日が長くなったとはいえ、とっくに19時を過ぎ、もうすぐ20時になろうとしている。




今日は頑張ってご飯を作ろう。


そう決めていたけれど、通りの飲食店の匂いについつい釣られてしまいそうになる。


あぁ、そう言えば、ここのパスタが絶品だと同僚が言っていたような気がする。


でも、今日はダメだ。


明日は新規プロジェクトのプレゼンもあるし、下準備は大事だ。


せっかく任されたのだから、この案件をしっかり成功させたい。


美味しそうな匂いに別れを告げ、私は青になった信号を歩き始める。




バシャバシャバシャ


と、車が猛スピードで走り水たまりの水を撥ねている。


車のスピードに、頭も体も追いつかなかった。


段々と、青白いライトが私を照らす。




こっちに来る!!



そう思った時には…




ドンッッ!!!!!!!!!!!!!!!!





私の体は、宙を舞った。






目をあけると、白い天井が見えた。


ズキンっと頭が痛み、もう一度目を閉じる。


ここは、どこなんだろう?


ピッピッピッ


と、規則的な音や、


ピピピピピッピピピピピッ


という何かのアラームのような音、


カチカチカチカチ


という何かを打つような音。


様々な音が聞こえてくる。


それと同時に、誰かの話す声も聞こえてくる。


今度は触覚に意識をやる。


胸には、何かのコードが3種類ほど付けられてる。


そして、左の中指は何かで覆われている感覚があるし、左腕には何か貼りつけられている感覚がある。


胸から腹部にかけては何か固定されているようだった。


少しの痛みはあるが、耐えられない痛みではない。




もう一度、ゆっくり目を開ける。




「あ、気づかれましたか?」


声がする方に目を向けると、そこには可愛らしい笑顔を浮かべた女性が立っていた。


クリっとしたアーモンドアイに、人形のように長く伸びた上下の睫毛。


スッと通った鼻筋に、ぷっくりとした唇。


間違いなく、美少女だった。




「ここ、病院ですよ。ここに運ばれてきてからずっと意識がなかったから…。本当に良かったです。」


女性の首にかけられた名札には、顔写真と共に『看護師あいかわ 相川満里恵まりえ』と書かれていた。
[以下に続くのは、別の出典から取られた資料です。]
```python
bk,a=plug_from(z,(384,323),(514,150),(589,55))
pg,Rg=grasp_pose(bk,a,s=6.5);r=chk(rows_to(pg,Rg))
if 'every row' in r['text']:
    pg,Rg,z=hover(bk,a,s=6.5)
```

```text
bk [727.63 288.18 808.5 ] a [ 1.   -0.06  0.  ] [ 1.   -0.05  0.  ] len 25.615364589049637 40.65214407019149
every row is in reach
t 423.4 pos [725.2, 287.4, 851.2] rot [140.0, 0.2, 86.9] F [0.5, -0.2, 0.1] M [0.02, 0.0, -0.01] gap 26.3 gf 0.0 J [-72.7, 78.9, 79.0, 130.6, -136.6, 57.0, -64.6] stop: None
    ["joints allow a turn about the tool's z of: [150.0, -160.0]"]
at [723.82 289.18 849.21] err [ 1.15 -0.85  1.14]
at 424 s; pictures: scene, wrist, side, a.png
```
「私、看護師の相川です。今日は私が担当させていただきます。何かあればすぐにおっしゃってくださいね。」


丁寧に自己紹介をすると、ちょっと点滴を変えますね。と、相川は慣れた手つきでパソコンを操作し、点滴の認証をする。


そして、


「点滴の確認のためにお名前を教えてもらってもいいですか?」


そう言われ考えるが、自分の名前がわからない。


相川は少し戸惑いながら私を見ていた。


「どうしました?あ、どこか痛みます?それとも、苦しいです?」


と心配そうに言われるが、考えれば考えるほど頭がガンガンとしてくる。


最初はガンガンだった痛みは次第に酷くなっていき、頭をコンクリートの壁に打ち付けられているかのような痛みへと変わっていく。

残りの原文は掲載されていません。